9 What's so great about your lover, fair lady? What's so special about him that you beg for our help? 10 My dear lover glows with health - red-blooded, radiant! He's one in a million. There's no one quite like him! 11 My golden one, pure and untarnished, with raven black curls tumbling across his shoulders. 12 His eyes are like doves, soft and bright, but deep-set, brimming with meaning, like wells of water. 13 His face is rugged, his beard smells like sage, His voice, his words, warm and reassuring. 14 Fine muscles ripple beneath his skin, quiet and beautiful. His torso is the work of a sculptor, hard and smooth as ivory. 15 He stands tall, like a cedar, strong and deep-rooted, A rugged mountain of a man, aromatic with wood and stone. 16 His words are kisses, his kisses words. Everything about him delights me, thrills me through and through! That's my lover, that's my man, dear Jerusalem sisters.
Matthew Henry's Commentary on Song of Solomon 5:9-16
Commentary on Song of Solomon 5:9-16
(Read Song of Solomon 5:9-16)
Even those who have little acquaintance with Christ, cannot but see amiable beauty in others who bear his image. There are hopes of those who begin to inquire concerning Christ and his perfections. Christians, who are well acquainted with Christ themselves, should do all they can to make others know something of him. Divine glory makes him truly lovely in the eyes of all who are enlightened to discern spiritual things.
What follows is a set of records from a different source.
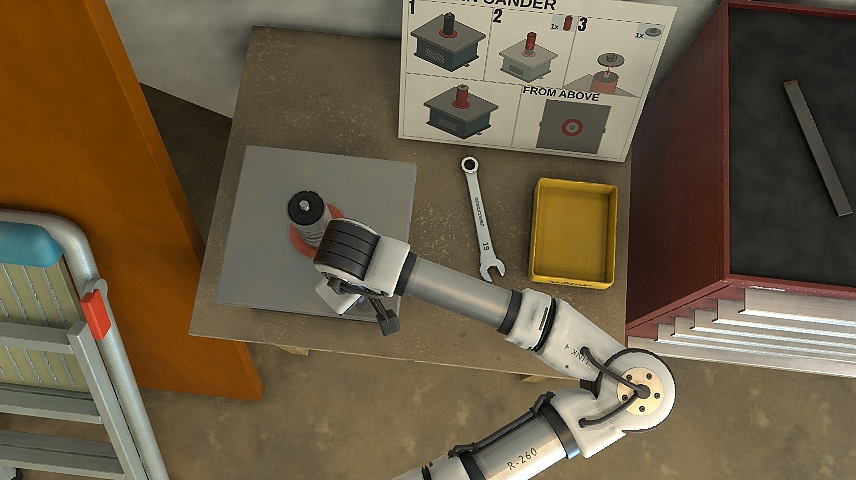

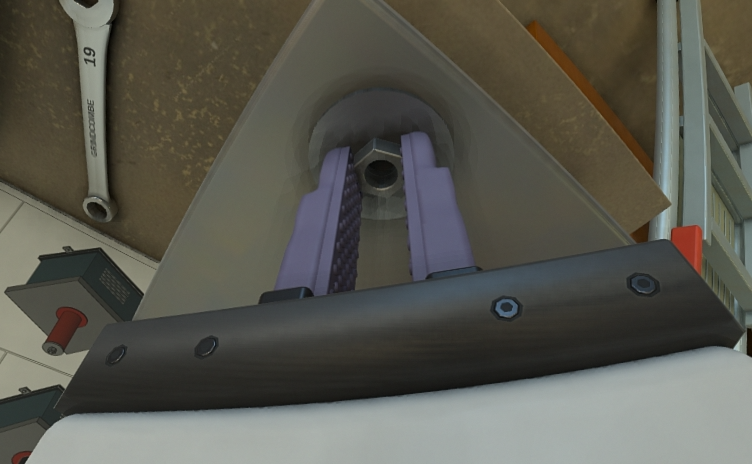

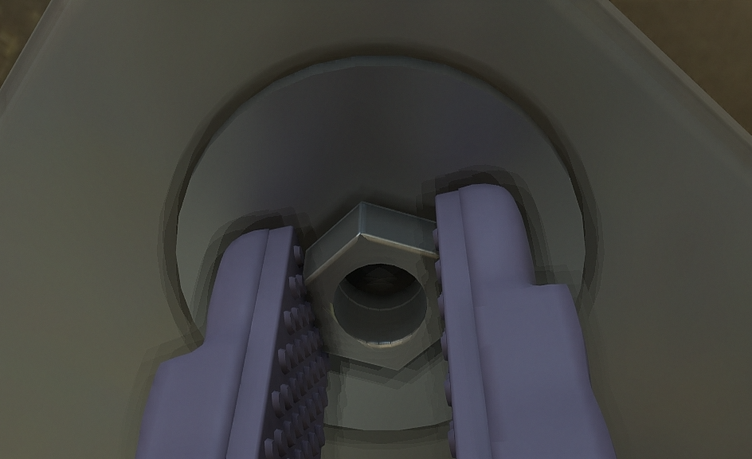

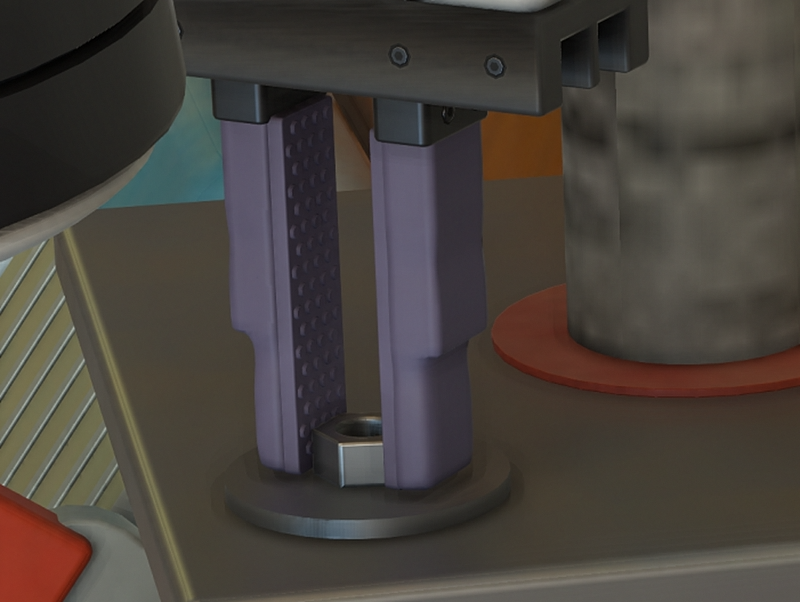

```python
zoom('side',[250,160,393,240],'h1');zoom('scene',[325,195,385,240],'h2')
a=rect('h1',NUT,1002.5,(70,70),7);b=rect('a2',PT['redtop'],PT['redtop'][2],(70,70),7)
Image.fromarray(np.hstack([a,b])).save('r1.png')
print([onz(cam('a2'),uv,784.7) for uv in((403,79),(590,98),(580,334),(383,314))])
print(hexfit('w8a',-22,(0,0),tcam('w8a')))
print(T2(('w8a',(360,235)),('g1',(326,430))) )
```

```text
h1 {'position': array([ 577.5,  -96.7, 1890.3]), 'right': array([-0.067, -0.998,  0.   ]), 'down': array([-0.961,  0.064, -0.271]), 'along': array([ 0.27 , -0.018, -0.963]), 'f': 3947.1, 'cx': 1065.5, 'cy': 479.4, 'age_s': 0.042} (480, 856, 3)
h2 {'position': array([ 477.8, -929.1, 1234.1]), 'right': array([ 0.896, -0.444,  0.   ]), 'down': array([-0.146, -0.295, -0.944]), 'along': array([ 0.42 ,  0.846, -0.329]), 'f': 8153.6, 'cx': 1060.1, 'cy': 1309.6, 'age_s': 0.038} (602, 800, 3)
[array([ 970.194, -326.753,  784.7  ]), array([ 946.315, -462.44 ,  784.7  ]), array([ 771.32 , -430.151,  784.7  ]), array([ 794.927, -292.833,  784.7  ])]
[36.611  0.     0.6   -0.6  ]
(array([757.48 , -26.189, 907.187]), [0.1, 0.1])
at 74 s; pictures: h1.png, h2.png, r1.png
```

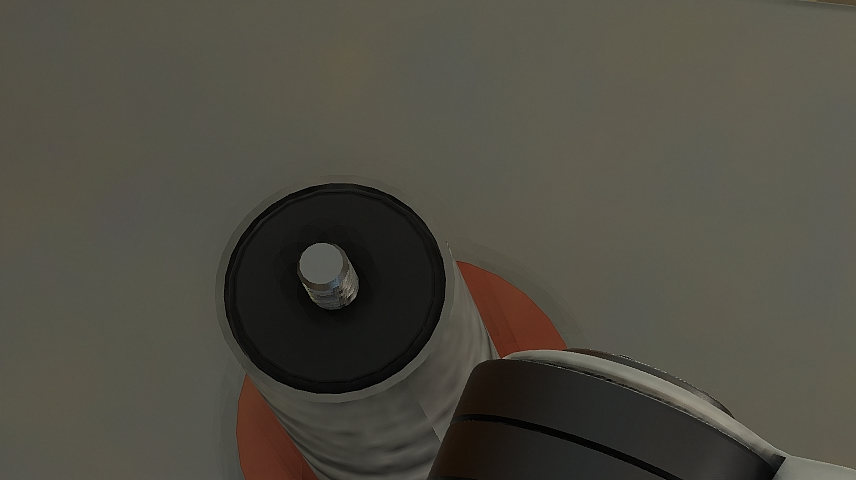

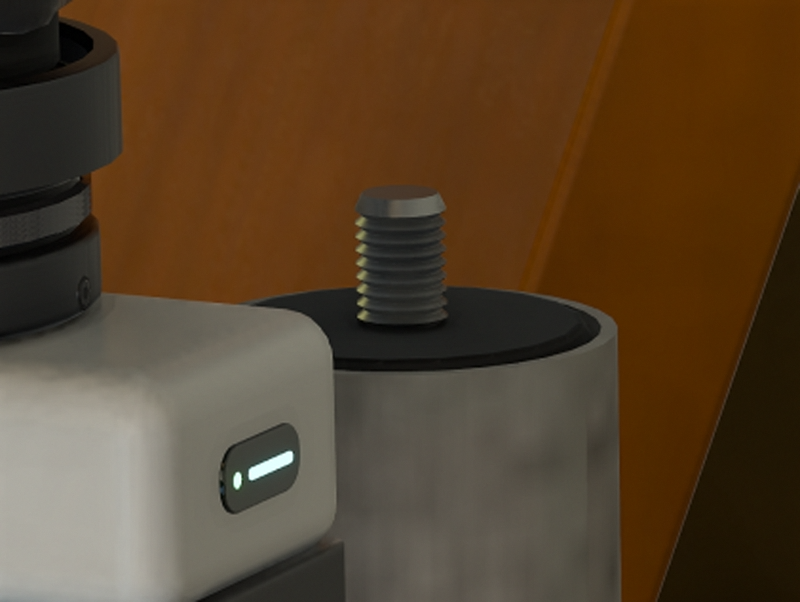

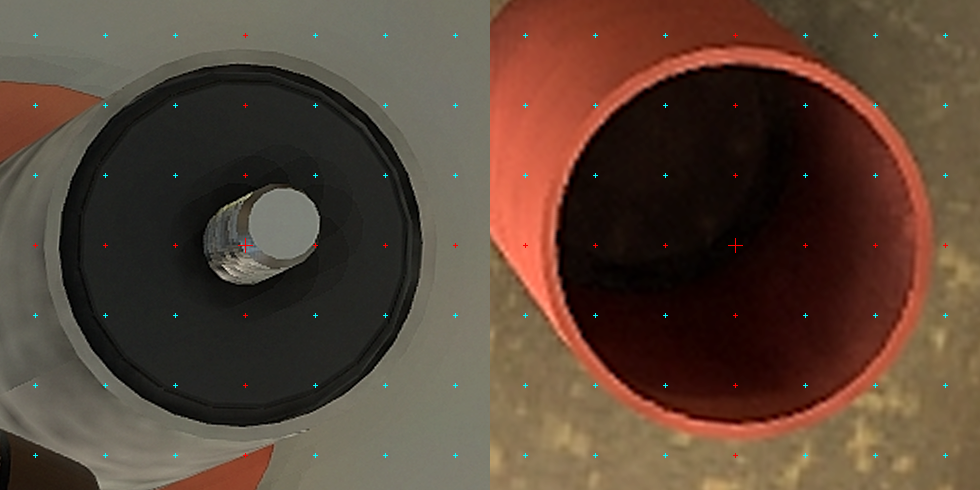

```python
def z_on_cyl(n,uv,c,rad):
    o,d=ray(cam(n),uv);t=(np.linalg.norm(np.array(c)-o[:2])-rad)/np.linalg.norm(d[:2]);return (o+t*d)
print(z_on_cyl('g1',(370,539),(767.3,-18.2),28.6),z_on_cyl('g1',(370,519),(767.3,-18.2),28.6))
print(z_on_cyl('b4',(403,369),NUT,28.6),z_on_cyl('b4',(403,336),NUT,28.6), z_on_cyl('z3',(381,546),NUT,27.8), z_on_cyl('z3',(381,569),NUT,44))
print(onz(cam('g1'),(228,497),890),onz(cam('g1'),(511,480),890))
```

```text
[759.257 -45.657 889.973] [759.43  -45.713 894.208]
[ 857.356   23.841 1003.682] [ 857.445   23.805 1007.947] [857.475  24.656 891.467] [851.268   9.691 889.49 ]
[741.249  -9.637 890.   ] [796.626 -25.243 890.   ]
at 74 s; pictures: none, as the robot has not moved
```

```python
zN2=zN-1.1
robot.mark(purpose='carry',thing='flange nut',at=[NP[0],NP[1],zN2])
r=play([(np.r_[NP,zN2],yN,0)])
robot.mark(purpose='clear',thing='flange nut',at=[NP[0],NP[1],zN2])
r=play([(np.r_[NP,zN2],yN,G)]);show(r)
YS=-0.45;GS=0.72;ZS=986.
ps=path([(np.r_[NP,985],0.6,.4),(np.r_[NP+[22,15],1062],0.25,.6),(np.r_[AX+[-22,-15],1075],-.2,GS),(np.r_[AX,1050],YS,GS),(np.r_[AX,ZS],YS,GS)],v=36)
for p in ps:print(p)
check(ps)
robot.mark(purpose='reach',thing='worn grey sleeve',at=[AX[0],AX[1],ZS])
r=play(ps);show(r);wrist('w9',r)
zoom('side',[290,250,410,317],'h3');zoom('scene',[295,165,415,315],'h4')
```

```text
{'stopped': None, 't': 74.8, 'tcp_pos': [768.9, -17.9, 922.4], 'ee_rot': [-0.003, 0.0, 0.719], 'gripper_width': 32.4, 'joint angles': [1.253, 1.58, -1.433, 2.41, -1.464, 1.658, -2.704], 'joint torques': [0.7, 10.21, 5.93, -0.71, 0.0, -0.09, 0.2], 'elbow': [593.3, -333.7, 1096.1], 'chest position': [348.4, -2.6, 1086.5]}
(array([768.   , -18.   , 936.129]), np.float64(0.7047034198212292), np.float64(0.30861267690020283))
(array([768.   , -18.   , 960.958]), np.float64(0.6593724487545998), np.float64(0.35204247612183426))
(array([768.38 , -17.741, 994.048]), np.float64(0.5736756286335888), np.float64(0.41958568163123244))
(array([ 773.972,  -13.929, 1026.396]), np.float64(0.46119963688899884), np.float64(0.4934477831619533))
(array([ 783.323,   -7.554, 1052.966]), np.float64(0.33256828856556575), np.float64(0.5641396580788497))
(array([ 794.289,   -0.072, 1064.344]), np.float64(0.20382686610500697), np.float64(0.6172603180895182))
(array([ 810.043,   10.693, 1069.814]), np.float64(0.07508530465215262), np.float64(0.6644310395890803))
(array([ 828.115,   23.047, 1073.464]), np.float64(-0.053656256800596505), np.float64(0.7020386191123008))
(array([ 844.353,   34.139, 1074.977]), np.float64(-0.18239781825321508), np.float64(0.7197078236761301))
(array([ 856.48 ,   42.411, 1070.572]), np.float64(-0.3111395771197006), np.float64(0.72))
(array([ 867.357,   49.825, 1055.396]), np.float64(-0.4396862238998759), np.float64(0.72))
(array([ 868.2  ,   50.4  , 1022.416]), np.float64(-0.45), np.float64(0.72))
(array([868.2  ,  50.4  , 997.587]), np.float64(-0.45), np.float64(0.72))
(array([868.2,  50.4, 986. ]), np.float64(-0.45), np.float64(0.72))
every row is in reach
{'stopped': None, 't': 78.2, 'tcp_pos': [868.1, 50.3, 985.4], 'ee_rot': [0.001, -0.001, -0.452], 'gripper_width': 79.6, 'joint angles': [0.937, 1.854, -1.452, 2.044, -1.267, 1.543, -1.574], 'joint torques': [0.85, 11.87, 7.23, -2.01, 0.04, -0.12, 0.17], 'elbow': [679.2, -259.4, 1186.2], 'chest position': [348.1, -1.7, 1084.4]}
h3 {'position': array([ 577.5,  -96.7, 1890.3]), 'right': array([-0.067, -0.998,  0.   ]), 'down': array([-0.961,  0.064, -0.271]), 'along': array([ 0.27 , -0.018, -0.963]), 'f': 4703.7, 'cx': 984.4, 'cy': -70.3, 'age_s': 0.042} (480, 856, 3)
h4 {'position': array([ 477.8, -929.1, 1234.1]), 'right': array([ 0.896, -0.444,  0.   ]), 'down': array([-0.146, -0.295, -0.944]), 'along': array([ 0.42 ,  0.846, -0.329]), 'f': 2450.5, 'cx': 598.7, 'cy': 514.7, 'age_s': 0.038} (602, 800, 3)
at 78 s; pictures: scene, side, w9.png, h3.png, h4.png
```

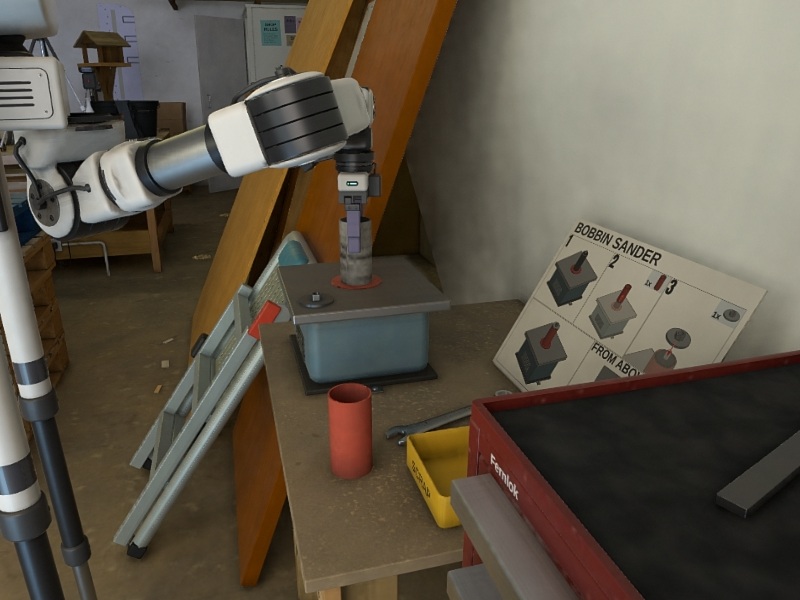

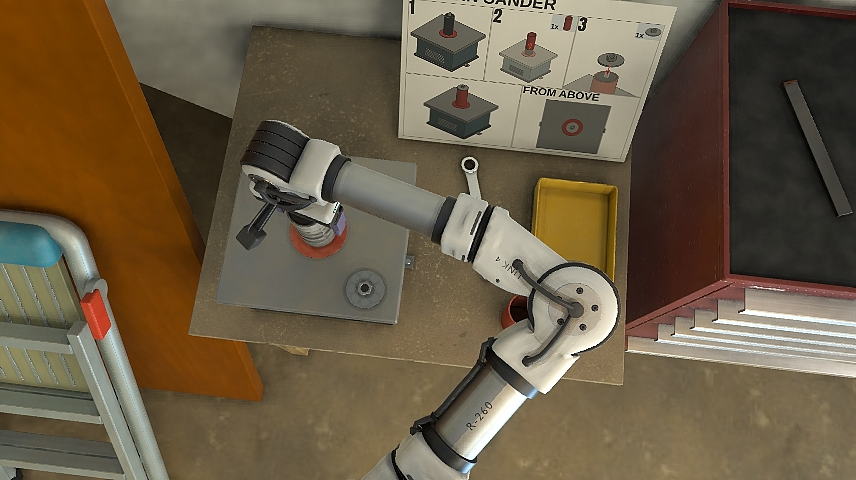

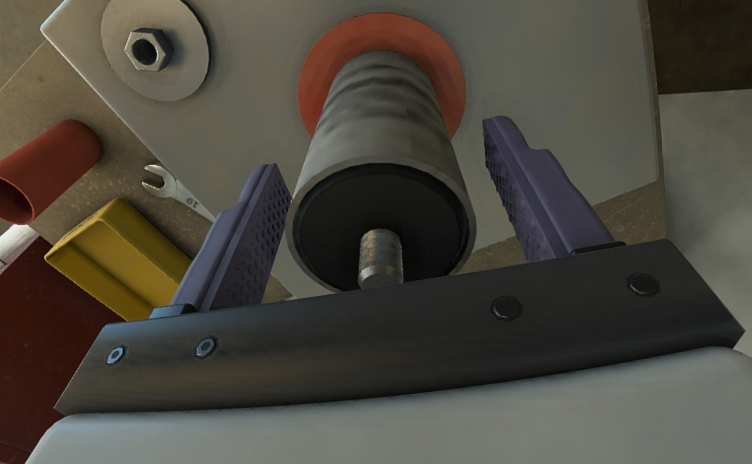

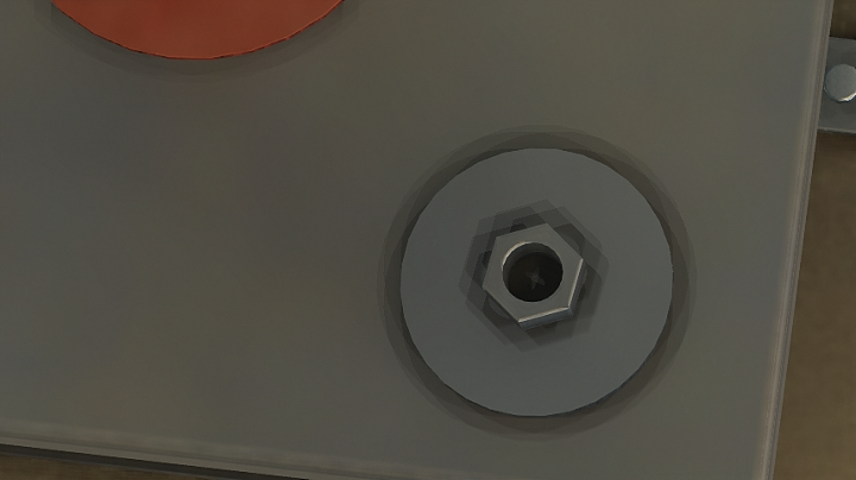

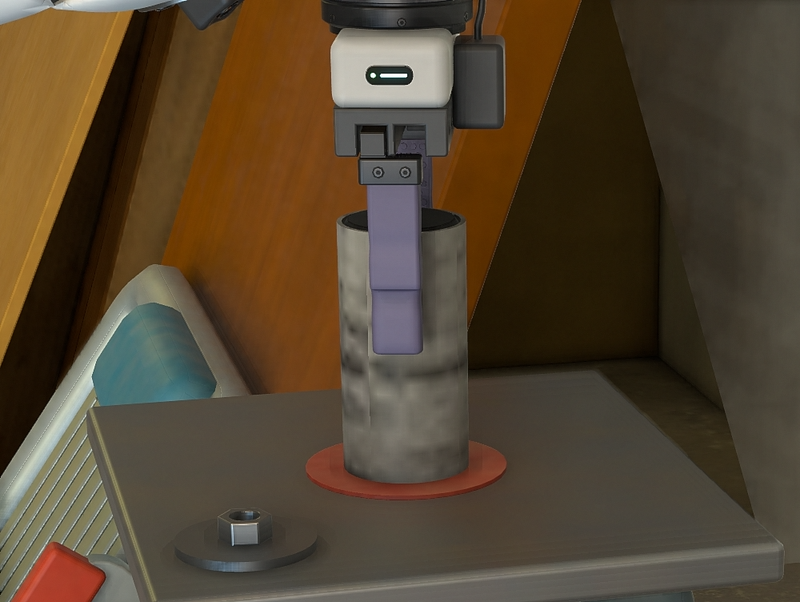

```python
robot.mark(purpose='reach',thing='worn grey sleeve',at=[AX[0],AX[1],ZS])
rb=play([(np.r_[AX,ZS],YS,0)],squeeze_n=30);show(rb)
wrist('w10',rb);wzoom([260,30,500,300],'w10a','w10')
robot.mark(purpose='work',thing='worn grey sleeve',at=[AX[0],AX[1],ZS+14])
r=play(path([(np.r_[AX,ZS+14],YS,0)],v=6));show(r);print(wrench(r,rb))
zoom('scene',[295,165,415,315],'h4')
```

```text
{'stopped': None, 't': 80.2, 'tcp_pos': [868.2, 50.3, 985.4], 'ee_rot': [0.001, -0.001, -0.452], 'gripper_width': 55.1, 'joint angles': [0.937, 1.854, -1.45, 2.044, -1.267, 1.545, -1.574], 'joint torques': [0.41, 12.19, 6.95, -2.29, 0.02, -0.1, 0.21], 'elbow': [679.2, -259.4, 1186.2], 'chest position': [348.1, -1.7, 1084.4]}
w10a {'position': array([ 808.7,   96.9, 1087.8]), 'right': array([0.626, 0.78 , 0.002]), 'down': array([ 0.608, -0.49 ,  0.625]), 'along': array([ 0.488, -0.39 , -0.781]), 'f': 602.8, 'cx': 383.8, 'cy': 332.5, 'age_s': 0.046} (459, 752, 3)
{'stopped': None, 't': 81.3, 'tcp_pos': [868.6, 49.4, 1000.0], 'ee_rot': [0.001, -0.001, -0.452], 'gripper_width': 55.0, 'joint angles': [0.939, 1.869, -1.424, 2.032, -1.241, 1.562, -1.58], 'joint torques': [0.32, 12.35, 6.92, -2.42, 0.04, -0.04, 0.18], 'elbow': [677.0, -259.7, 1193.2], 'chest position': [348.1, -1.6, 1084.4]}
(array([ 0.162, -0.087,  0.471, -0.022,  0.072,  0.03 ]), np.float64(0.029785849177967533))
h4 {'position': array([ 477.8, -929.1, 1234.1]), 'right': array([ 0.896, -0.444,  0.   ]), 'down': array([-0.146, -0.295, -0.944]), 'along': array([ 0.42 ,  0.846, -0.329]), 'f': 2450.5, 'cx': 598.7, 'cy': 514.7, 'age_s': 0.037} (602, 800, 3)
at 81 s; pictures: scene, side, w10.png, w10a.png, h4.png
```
He is white in the spotless innocence of his life, ruddy in the bleeding sufferings he went through at his death. This description of the person of the Beloved, would form, in the figurative language of those times, a portrait of beauty of person and of grace of manners; but the aptness of some of the allusions may not appear to us. He shall come to be glorified in his saints, and to be admired in all that believe. May his love constrain us to live to his glory.